Projects
Pursuit-Evasion Game Dynamics: Analysis
Individual Project · California Institute of Technology
Applying nonlinear dynamics theory — Lipschitz bounds, Lyapunov stability, ISS, and barrier functions — to formally analyze a two-agent pursuit-evasion game where a pursuer tries to intercept an evader before it reaches a protected zone.

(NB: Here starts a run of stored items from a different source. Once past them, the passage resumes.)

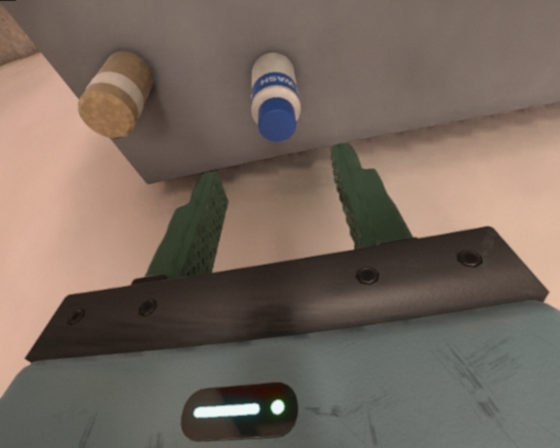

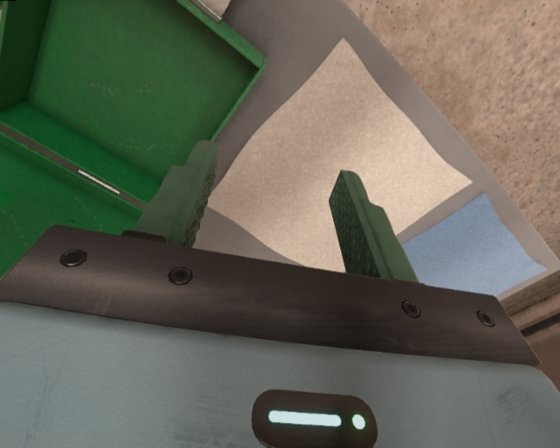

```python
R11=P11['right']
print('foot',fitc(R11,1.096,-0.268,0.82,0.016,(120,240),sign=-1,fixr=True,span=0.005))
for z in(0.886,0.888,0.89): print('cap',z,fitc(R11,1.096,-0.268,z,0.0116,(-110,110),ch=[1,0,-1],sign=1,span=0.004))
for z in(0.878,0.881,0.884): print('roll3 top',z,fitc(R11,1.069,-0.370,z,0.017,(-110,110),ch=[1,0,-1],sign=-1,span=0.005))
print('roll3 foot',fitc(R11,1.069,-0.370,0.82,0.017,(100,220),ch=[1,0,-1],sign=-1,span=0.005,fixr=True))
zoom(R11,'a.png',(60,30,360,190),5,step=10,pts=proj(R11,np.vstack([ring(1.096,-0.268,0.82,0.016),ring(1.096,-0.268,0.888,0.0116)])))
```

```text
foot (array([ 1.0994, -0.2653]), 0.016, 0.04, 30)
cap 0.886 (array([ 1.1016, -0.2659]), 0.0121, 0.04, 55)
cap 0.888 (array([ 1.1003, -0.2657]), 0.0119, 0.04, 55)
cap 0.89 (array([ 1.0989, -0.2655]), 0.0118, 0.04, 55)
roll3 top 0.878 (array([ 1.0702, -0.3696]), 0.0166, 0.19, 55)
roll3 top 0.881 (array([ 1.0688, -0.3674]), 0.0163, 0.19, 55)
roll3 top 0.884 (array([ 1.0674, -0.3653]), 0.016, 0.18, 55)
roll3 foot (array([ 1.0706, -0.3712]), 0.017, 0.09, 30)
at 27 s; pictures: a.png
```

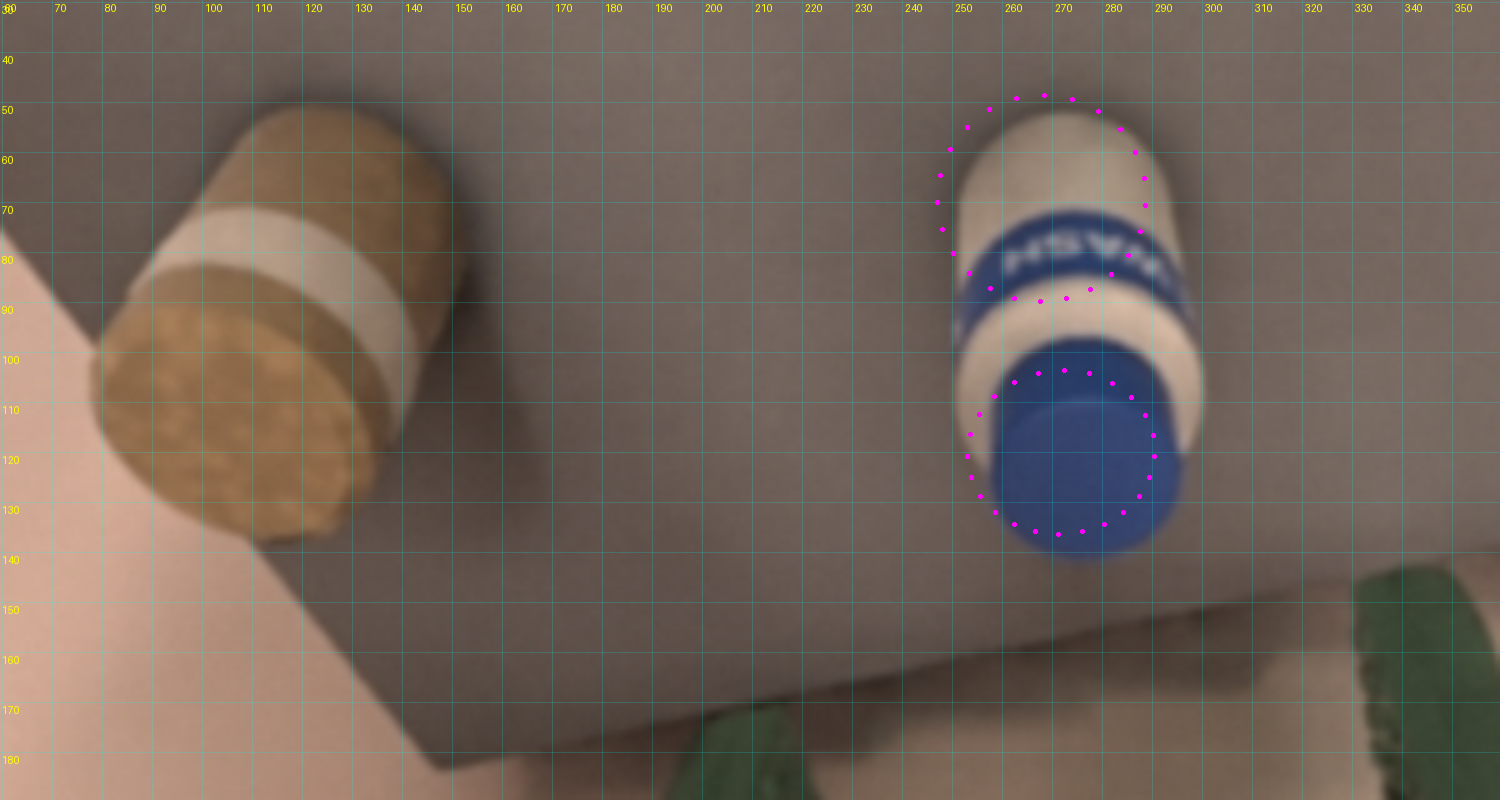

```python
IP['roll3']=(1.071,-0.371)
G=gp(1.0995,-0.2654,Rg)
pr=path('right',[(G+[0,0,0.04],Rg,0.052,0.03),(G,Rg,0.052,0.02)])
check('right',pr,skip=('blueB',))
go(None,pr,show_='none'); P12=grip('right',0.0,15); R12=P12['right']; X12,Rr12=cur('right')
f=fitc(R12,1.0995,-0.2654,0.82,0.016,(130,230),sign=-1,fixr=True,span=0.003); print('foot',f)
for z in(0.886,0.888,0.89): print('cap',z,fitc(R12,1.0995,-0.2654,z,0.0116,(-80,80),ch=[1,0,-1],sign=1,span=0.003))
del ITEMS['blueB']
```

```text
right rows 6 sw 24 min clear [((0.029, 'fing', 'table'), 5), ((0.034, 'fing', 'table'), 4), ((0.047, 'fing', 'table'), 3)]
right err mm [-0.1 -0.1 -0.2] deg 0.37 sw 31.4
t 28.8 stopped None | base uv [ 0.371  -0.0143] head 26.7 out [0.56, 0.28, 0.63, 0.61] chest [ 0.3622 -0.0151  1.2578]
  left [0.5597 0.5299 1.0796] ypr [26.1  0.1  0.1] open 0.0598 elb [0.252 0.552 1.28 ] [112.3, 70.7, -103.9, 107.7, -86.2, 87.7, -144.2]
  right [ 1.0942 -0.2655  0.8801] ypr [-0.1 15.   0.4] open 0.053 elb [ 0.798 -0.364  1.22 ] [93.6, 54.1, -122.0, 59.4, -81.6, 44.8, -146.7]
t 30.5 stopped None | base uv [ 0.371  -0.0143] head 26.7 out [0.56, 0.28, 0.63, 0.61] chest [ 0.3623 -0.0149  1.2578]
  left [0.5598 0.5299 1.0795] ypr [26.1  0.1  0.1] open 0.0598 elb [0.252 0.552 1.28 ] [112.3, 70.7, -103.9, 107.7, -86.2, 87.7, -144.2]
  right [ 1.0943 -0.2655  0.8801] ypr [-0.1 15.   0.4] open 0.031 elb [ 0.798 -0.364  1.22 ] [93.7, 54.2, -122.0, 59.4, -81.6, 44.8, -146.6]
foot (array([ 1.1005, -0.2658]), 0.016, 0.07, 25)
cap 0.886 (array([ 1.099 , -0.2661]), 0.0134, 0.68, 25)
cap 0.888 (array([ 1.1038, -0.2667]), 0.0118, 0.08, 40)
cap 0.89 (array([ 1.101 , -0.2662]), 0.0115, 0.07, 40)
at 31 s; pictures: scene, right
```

Optimal Retinal Ganglion Cell Allocation under Fixed Channel Budgets
Team Project · California Institute of Technology
The primate retina must compress high-dimensional visual input into a limited number of RGC spike trains. Because the fovea dedicates 80% of ganglion cells to the central field, we hypothesize that nonuniform allocation is information-theoretically optimal. We model RGC distributions as a fixed-budget problem, treating cells as DoG receptive fields tiled via $k$-means Voronoi cells with center radius $\sigma_c = s\sqrt{A_i}$, and compare allocation strategies against rate-distortion theory, which predicts $n_i \propto c_i^{1/(1+p)}$. Across budgets $N = 8 \sim 8192$, gradient-energy-optimal allocation consistently yields the lowest reconstruction MSE, and evolutionary learning converges toward—and ultimately surpasses—the analytic optimum, supporting the hypothesis that the fovea's cell density reflects complexity-matched, rate-distortion-optimal coding.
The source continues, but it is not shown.